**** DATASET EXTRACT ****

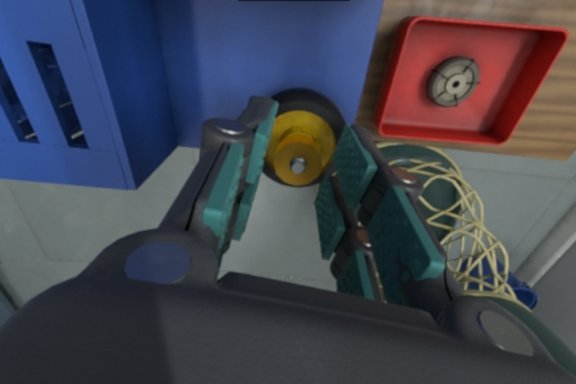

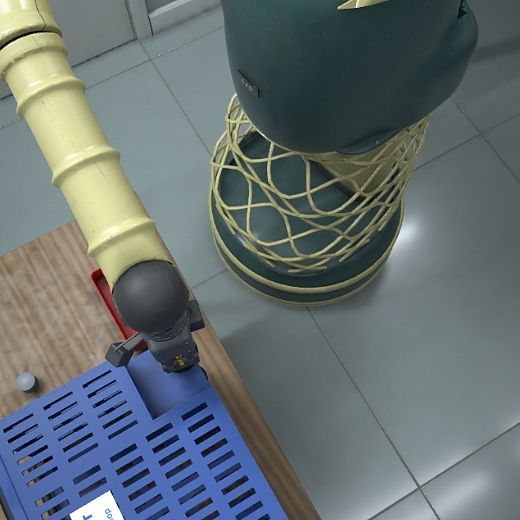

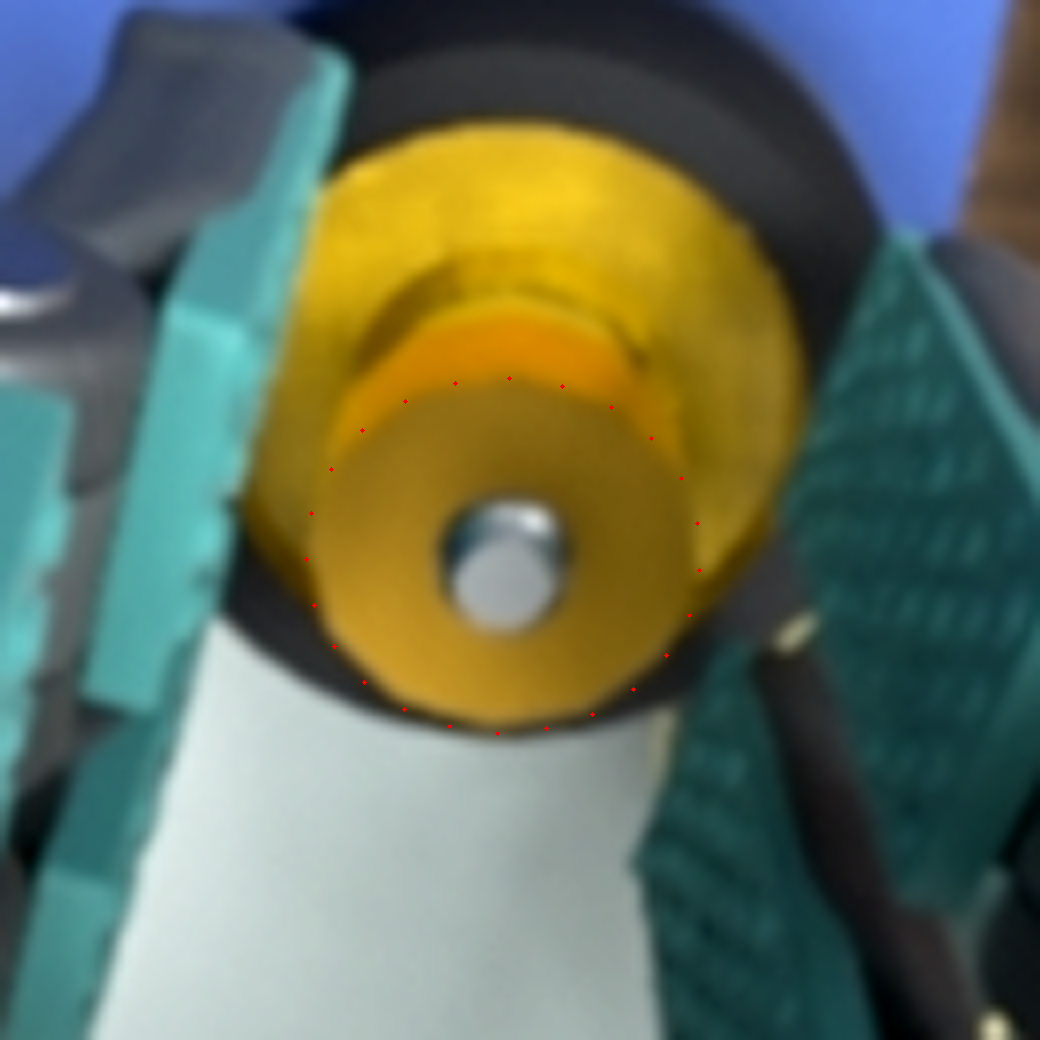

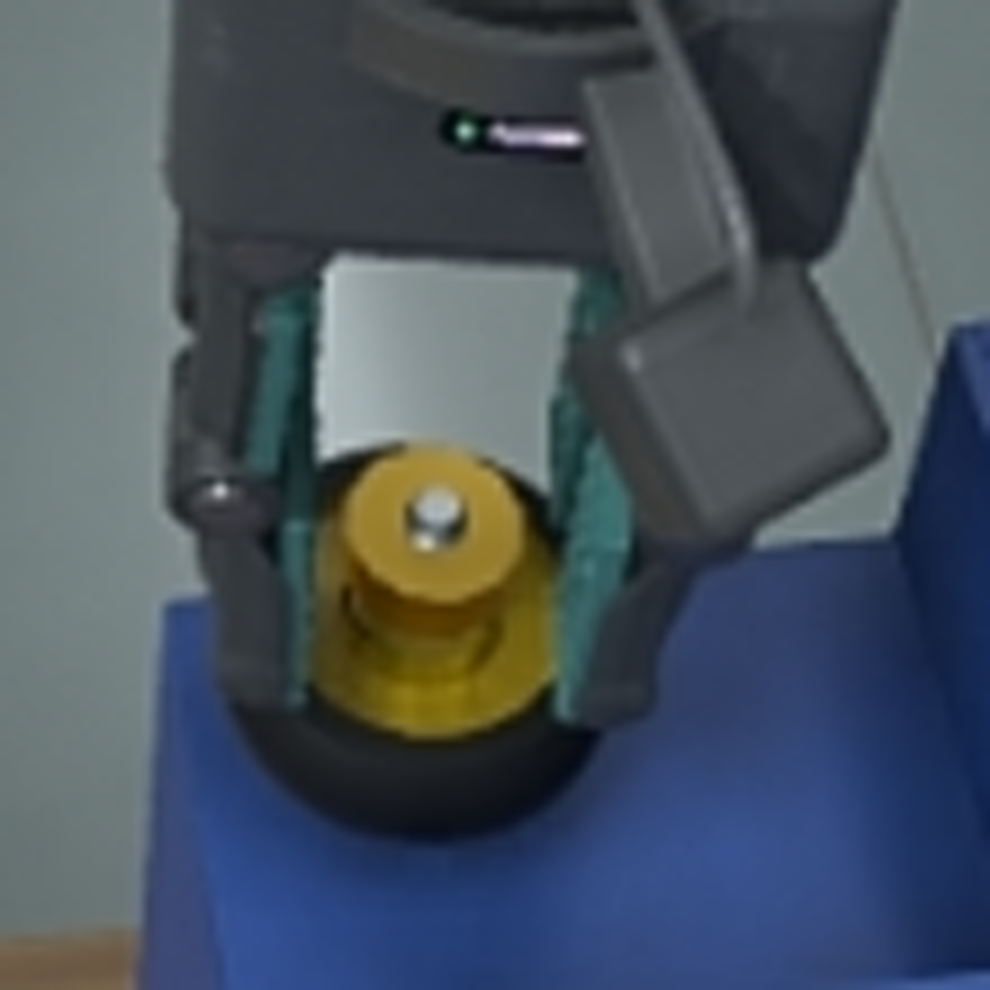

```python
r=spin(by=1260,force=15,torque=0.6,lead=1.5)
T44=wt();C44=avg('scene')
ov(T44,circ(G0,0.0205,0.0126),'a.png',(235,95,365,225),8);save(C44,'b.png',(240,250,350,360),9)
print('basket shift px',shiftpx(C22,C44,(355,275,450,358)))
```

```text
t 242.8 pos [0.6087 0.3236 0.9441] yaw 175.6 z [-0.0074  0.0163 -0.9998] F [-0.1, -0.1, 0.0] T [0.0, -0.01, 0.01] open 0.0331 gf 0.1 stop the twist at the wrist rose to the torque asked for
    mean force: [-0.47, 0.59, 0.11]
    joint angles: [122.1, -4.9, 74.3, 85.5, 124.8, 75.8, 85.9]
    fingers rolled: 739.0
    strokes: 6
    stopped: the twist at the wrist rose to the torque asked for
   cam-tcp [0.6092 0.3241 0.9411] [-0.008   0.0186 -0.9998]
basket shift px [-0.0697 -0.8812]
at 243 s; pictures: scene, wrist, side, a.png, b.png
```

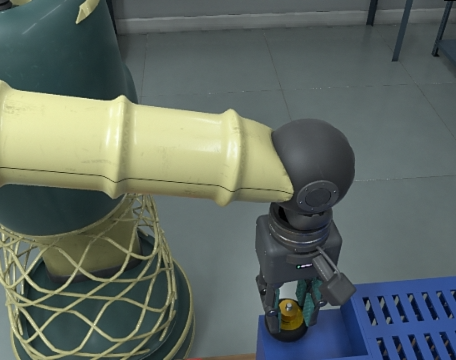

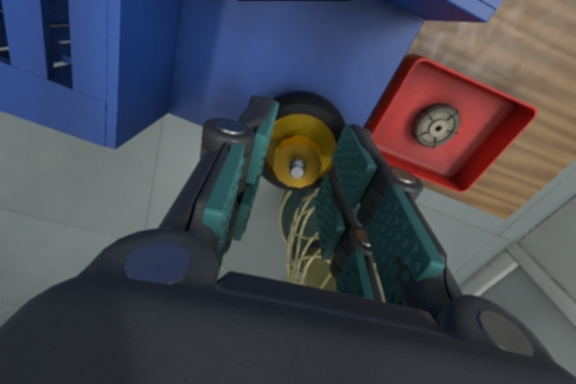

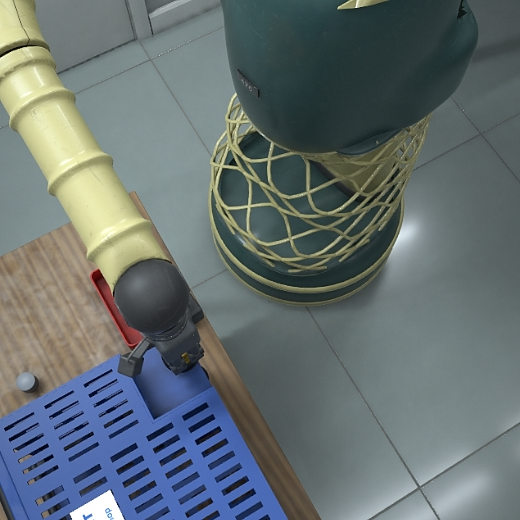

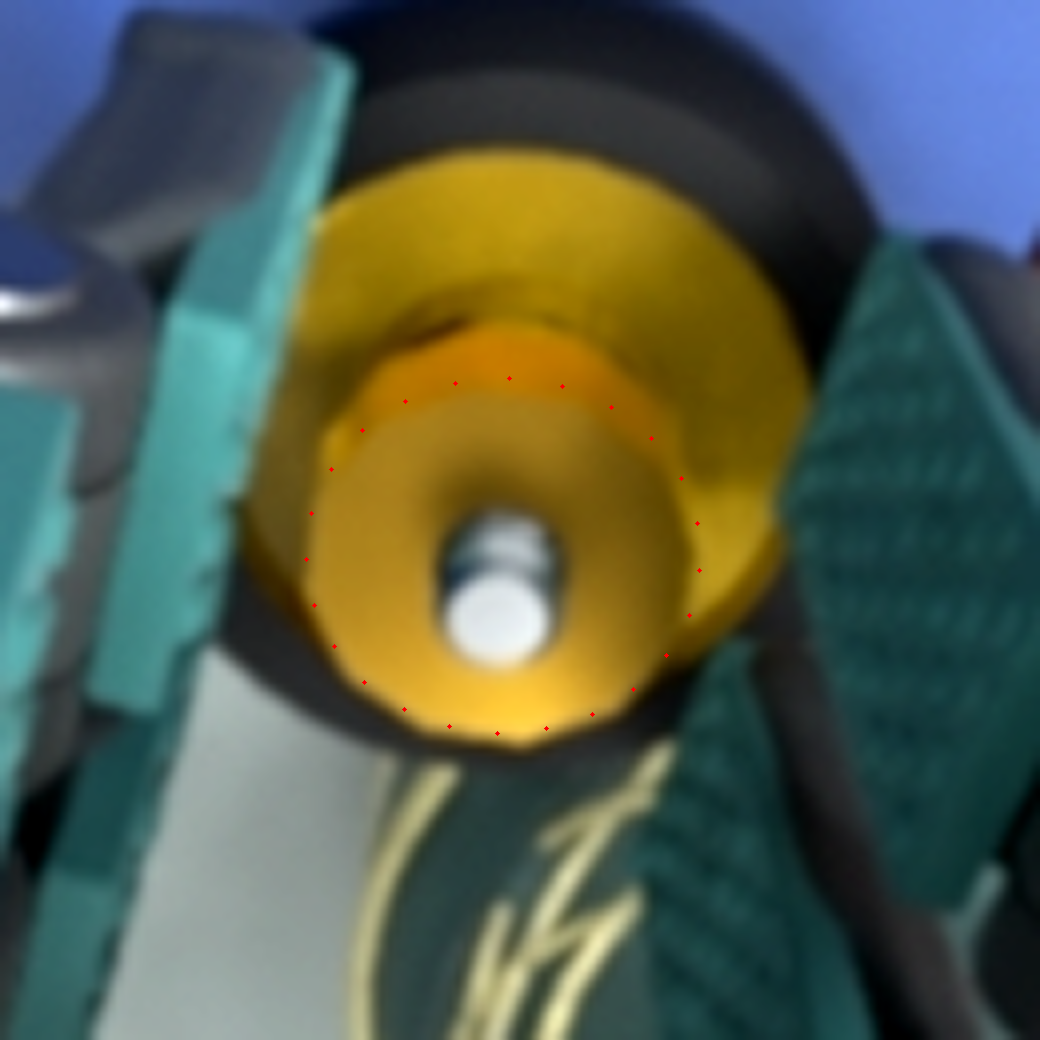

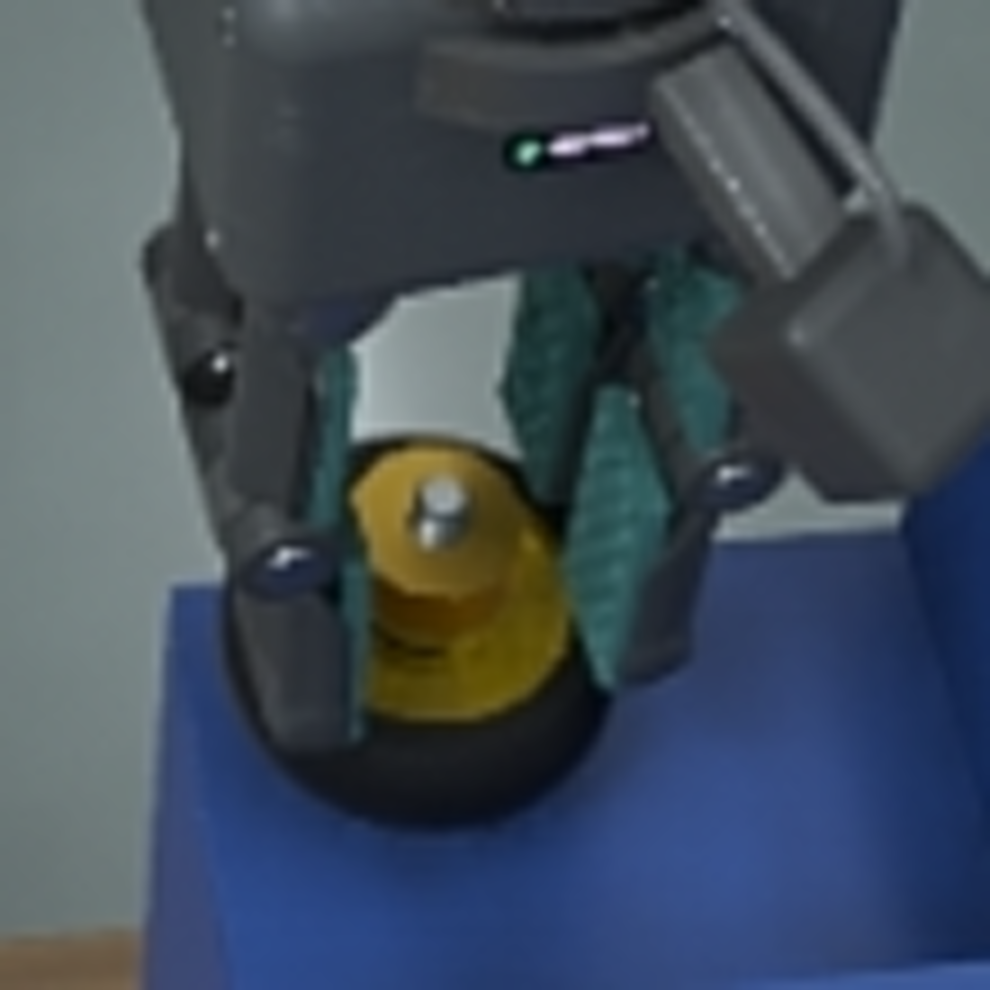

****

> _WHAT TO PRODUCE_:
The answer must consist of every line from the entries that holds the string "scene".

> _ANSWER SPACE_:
T44=wt();C44=avg('scene')
at 243 s; pictures: scene, wrist, side, a.png, b.png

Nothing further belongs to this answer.